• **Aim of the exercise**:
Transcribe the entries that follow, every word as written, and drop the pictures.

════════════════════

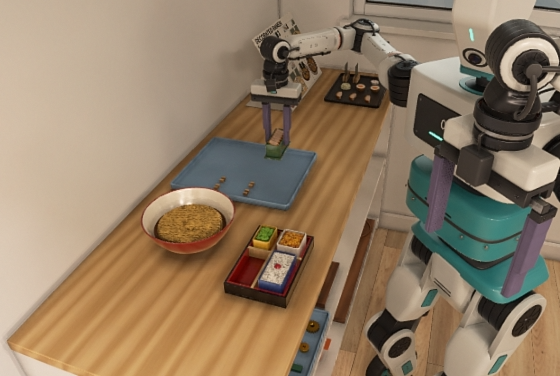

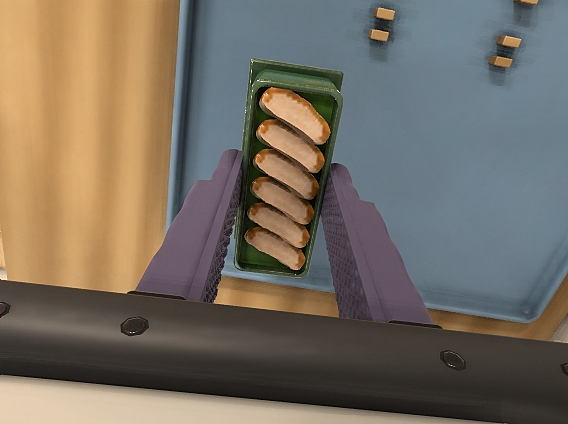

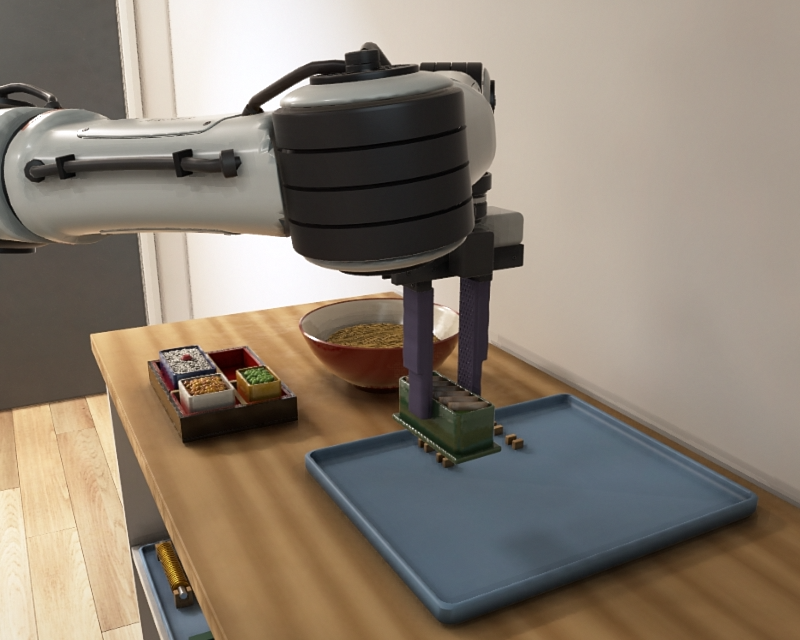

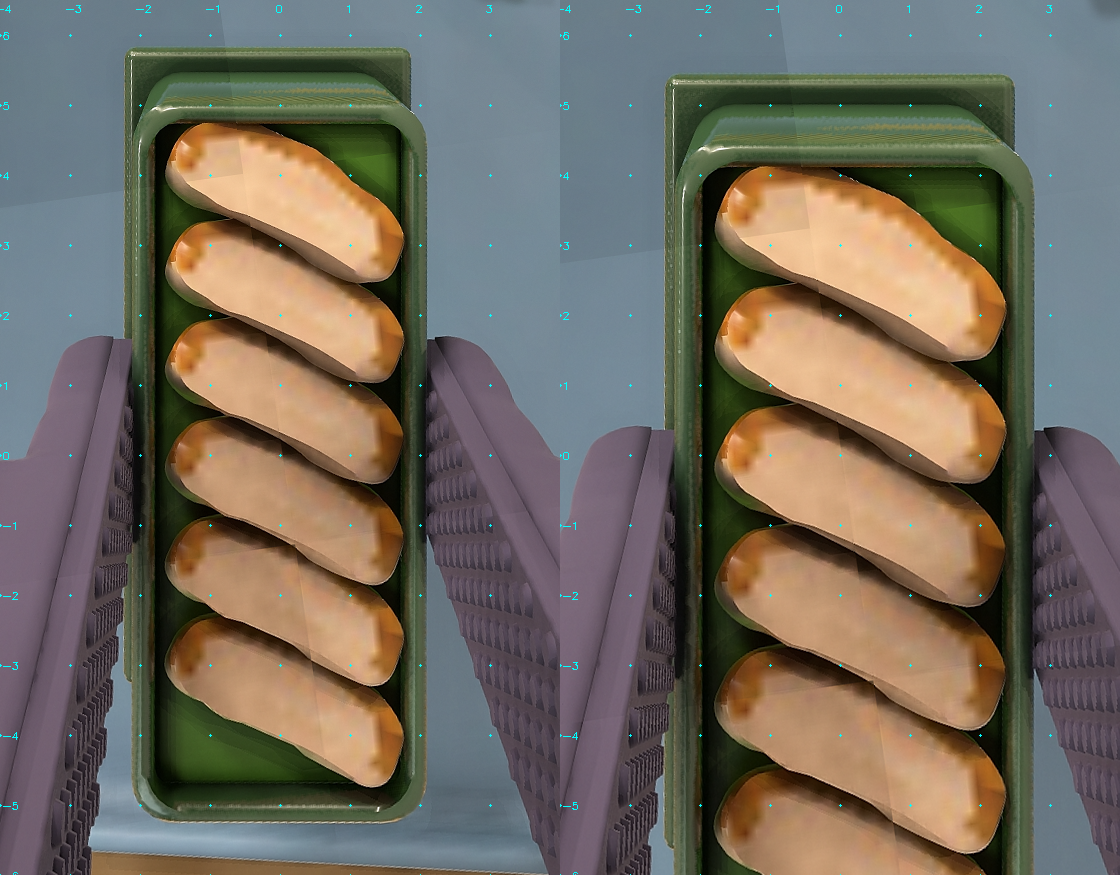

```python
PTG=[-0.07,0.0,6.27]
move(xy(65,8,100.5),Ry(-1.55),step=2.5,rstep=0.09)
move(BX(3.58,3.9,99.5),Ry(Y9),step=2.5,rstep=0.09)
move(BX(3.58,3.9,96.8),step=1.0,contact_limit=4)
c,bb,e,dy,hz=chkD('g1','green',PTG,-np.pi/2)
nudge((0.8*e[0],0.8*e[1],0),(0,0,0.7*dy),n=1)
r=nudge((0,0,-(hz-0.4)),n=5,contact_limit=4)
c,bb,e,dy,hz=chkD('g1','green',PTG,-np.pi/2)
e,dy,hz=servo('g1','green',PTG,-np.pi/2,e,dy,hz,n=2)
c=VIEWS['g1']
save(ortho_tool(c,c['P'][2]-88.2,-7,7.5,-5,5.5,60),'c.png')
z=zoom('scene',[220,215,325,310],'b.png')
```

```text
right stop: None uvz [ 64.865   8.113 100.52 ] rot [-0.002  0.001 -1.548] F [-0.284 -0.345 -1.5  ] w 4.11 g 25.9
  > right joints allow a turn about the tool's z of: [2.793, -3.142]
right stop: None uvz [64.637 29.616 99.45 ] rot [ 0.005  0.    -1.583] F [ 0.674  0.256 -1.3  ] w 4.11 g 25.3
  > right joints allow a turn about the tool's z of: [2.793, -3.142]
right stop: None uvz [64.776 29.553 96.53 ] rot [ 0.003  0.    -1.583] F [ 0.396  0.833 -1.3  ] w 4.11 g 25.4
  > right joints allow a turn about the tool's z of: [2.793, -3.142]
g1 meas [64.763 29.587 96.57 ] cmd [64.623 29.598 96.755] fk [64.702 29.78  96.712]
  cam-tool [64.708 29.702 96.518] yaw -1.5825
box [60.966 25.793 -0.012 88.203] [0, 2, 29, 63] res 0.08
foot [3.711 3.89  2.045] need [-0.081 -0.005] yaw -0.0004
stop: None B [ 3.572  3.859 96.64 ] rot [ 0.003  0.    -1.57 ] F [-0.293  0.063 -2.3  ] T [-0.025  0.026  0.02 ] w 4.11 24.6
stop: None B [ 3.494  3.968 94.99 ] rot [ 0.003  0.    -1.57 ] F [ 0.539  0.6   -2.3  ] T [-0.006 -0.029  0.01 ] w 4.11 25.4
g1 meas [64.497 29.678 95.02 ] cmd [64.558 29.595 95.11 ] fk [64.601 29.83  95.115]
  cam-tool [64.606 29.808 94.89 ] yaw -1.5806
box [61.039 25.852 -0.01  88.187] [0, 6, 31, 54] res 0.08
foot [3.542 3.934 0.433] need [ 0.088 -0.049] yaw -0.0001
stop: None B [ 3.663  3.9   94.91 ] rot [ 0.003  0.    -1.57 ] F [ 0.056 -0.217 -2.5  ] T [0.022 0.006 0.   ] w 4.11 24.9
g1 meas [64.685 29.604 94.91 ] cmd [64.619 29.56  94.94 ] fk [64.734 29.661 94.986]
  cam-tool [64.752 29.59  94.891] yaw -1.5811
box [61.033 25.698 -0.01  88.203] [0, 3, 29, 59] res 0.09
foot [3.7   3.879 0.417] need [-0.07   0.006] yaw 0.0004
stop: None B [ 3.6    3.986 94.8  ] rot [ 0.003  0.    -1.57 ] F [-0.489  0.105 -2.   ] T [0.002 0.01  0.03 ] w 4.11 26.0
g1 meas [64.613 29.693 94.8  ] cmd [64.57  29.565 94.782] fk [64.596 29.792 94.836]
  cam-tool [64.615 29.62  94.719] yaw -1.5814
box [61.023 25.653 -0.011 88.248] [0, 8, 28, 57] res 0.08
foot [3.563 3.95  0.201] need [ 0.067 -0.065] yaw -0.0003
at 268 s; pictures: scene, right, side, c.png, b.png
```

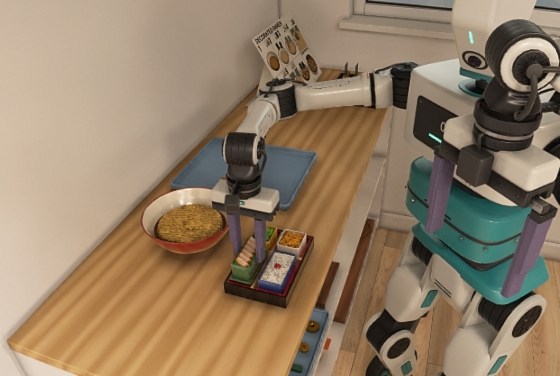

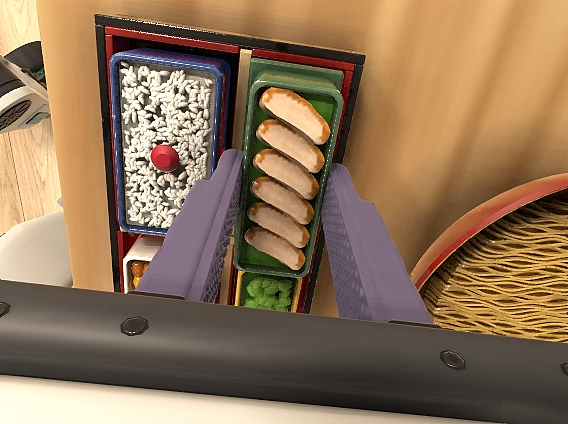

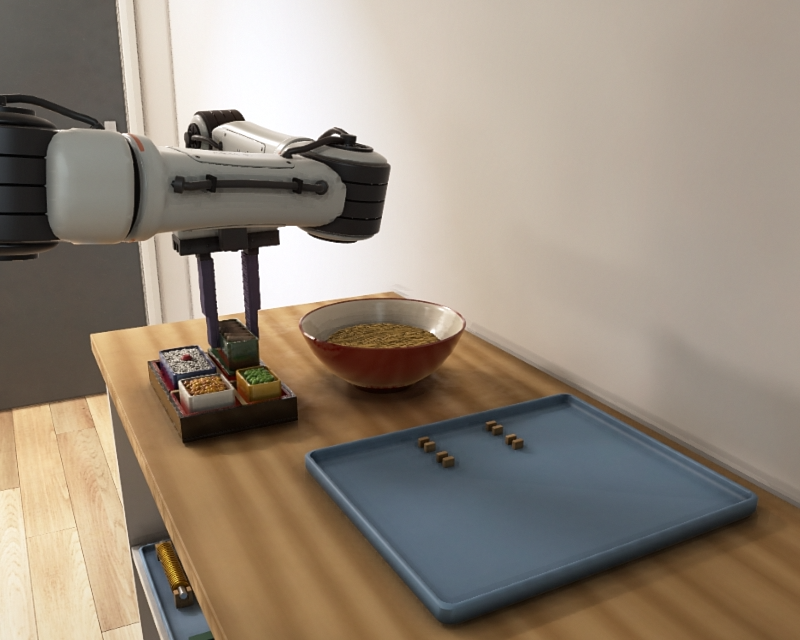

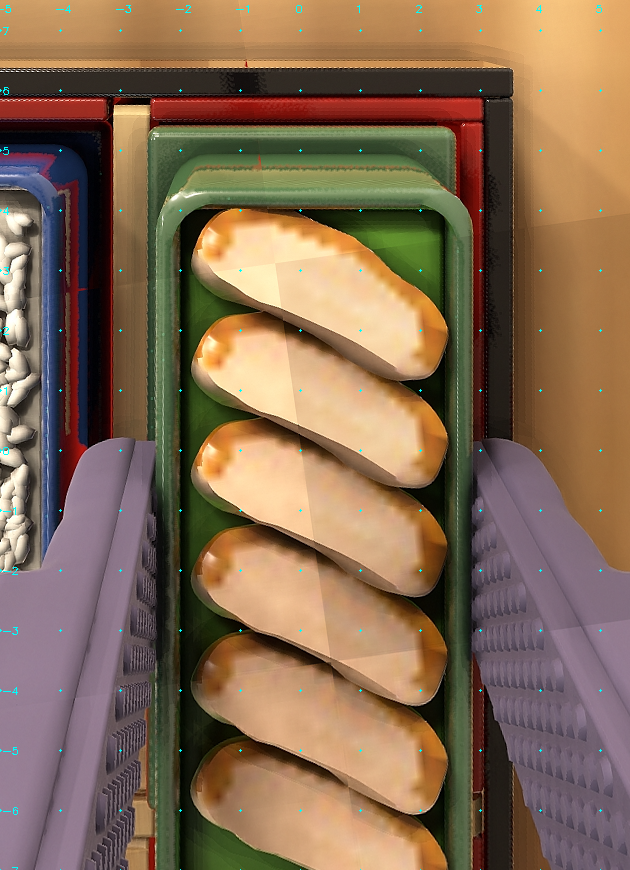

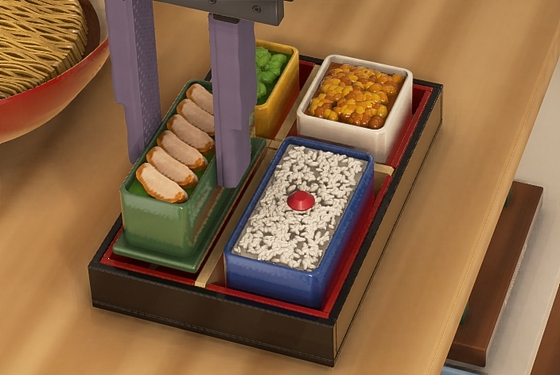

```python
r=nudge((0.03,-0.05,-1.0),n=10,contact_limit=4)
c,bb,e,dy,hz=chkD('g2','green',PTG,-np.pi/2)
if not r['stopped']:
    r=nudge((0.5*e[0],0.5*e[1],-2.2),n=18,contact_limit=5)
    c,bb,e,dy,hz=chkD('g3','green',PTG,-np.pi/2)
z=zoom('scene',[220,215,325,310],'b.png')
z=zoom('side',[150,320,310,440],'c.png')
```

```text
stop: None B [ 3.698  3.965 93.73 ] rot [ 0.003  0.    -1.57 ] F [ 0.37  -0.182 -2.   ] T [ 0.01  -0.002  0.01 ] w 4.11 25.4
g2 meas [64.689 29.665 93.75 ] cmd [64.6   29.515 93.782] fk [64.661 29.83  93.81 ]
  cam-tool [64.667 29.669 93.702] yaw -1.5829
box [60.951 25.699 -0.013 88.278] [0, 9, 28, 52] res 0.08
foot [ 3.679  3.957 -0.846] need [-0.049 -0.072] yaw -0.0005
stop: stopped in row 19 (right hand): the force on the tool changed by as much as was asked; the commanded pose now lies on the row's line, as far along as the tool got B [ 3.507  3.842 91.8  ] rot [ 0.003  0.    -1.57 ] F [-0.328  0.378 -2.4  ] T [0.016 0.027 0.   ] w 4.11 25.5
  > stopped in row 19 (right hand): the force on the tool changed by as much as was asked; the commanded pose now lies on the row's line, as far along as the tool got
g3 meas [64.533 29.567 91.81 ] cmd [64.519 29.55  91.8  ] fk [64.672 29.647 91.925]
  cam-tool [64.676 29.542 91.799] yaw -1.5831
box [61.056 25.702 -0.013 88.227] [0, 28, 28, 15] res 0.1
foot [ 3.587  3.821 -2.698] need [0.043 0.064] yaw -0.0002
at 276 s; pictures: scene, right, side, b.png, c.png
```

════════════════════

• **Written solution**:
```python
PTG=[-0.07,0.0,6.27]
move(xy(65,8,100.5),Ry(-1.55),step=2.5,rstep=0.09)
move(BX(3.58,3.9,99.5),Ry(Y9),step=2.5,rstep=0.09)
move(BX(3.58,3.9,96.8),step=1.0,contact_limit=4)
c,bb,e,dy,hz=chkD('g1','green',PTG,-np.pi/2)
nudge((0.8*e[0],0.8*e[1],0),(0,0,0.7*dy),n=1)
r=nudge((0,0,-(hz-0.4)),n=5,contact_limit=4)
c,bb,e,dy,hz=chkD('g1','green',PTG,-np.pi/2)
e,dy,hz=servo('g1','green',PTG,-np.pi/2,e,dy,hz,n=2)
c=VIEWS['g1']
save(ortho_tool(c,c['P'][2]-88.2,-7,7.5,-5,5.5,60),'c.png')
z=zoom('scene',[220,215,325,310],'b.png')
```

```text
right stop: None uvz [ 64.865   8.113 100.52 ] rot [-0.002  0.001 -1.548] F [-0.284 -0.345 -1.5  ] w 4.11 g 25.9
  > right joints allow a turn about the tool's z of: [2.793, -3.142]
right stop: None uvz [64.637 29.616 99.45 ] rot [ 0.005  0.    -1.583] F [ 0.674  0.256 -1.3  ] w 4.11 g 25.3
  > right joints allow a turn about the tool's z of: [2.793, -3.142]
right stop: None uvz [64.776 29.553 96.53 ] rot [ 0.003  0.    -1.583] F [ 0.396  0.833 -1.3  ] w 4.11 g 25.4
  > right joints allow a turn about the tool's z of: [2.793, -3.142]
g1 meas [64.763 29.587 96.57 ] cmd [64.623 29.598 96.755] fk [64.702 29.78  96.712]
  cam-tool [64.708 29.702 96.518] yaw -1.5825
box [60.966 25.793 -0.012 88.203] [0, 2, 29, 63] res 0.08
foot [3.711 3.89  2.045] need [-0.081 -0.005] yaw -0.0004
stop: None B [ 3.572  3.859 96.64 ] rot [ 0.003  0.    -1.57 ] F [-0.293  0.063 -2.3  ] T [-0.025  0.026  0.02 ] w 4.11 24.6
stop: None B [ 3.494  3.968 94.99 ] rot [ 0.003  0.    -1.57 ] F [ 0.539  0.6   -2.3  ] T [-0.006 -0.029  0.01 ] w 4.11 25.4
g1 meas [64.497 29.678 95.02 ] cmd [64.558 29.595 95.11 ] fk [64.601 29.83  95.115]
  cam-tool [64.606 29.808 94.89 ] yaw -1.5806
box [61.039 25.852 -0.01  88.187] [0, 6, 31, 54] res 0.08
foot [3.542 3.934 0.433] need [ 0.088 -0.049] yaw -0.0001
stop: None B [ 3.663  3.9   94.91 ] rot [ 0.003  0.    -1.57 ] F [ 0.056 -0.217 -2.5  ] T [0.022 0.006 0.   ] w 4.11 24.9
g1 meas [64.685 29.604 94.91 ] cmd [64.619 29.56  94.94 ] fk [64.734 29.661 94.986]
  cam-tool [64.752 29.59  94.891] yaw -1.5811
box [61.033 25.698 -0.01  88.203] [0, 3, 29, 59] res 0.09
foot [3.7   3.879 0.417] need [-0.07   0.006] yaw 0.0004
stop: None B [ 3.6    3.986 94.8  ] rot [ 0.003  0.    -1.57 ] F [-0.489  0.105 -2.   ] T [0.002 0.01  0.03 ] w 4.11 26.0
g1 meas [64.613 29.693 94.8  ] cmd [64.57  29.565 94.782] fk [64.596 29.792 94.836]
  cam-tool [64.615 29.62  94.719] yaw -1.5814
box [61.023 25.653 -0.011 88.248] [0, 8, 28, 57] res 0.08
foot [3.563 3.95  0.201] need [ 0.067 -0.065] yaw -0.0003
at 268 s; pictures: scene, right, side, c.png, b.png
```






```python
r=nudge((0.03,-0.05,-1.0),n=10,contact_limit=4)
c,bb,e,dy,hz=chkD('g2','green',PTG,-np.pi/2)
if not r['stopped']:
    r=nudge((0.5*e[0],0.5*e[1],-2.2),n=18,contact_limit=5)
    c,bb,e,dy,hz=chkD('g3','green',PTG,-np.pi/2)
z=zoom('scene',[220,215,325,310],'b.png')
z=zoom('side',[150,320,310,440],'c.png')
```

```text
stop: None B [ 3.698  3.965 93.73 ] rot [ 0.003  0.    -1.57 ] F [ 0.37  -0.182 -2.   ] T [ 0.01  -0.002  0.01 ] w 4.11 25.4
g2 meas [64.689 29.665 93.75 ] cmd [64.6   29.515 93.782] fk [64.661 29.83  93.81 ]
  cam-tool [64.667 29.669 93.702] yaw -1.5829
box [60.951 25.699 -0.013 88.278] [0, 9, 28, 52] res 0.08
foot [ 3.679  3.957 -0.846] need [-0.049 -0.072] yaw -0.0005
stop: stopped in row 19 (right hand): the force on the tool changed by as much as was asked; the commanded pose now lies on the row's line, as far along as the tool got B [ 3.507  3.842 91.8  ] rot [ 0.003  0.    -1.57 ] F [-0.328  0.378 -2.4  ] T [0.016 0.027 0.   ] w 4.11 25.5
  > stopped in row 19 (right hand): the force on the tool changed by as much as was asked; the commanded pose now lies on the row's line, as far along as the tool got
g3 meas [64.533 29.567 91.81 ] cmd [64.519 29.55  91.8  ] fk [64.672 29.647 91.925]
  cam-tool [64.676 29.542 91.799] yaw -1.5831
box [61.056 25.702 -0.013 88.227] [0, 28, 28, 15] res 0.1
foot [ 3.587  3.821 -2.698] need [0.043 0.064] yaw -0.0002
at 276 s; pictures: scene, right, side, b.png, c.png
```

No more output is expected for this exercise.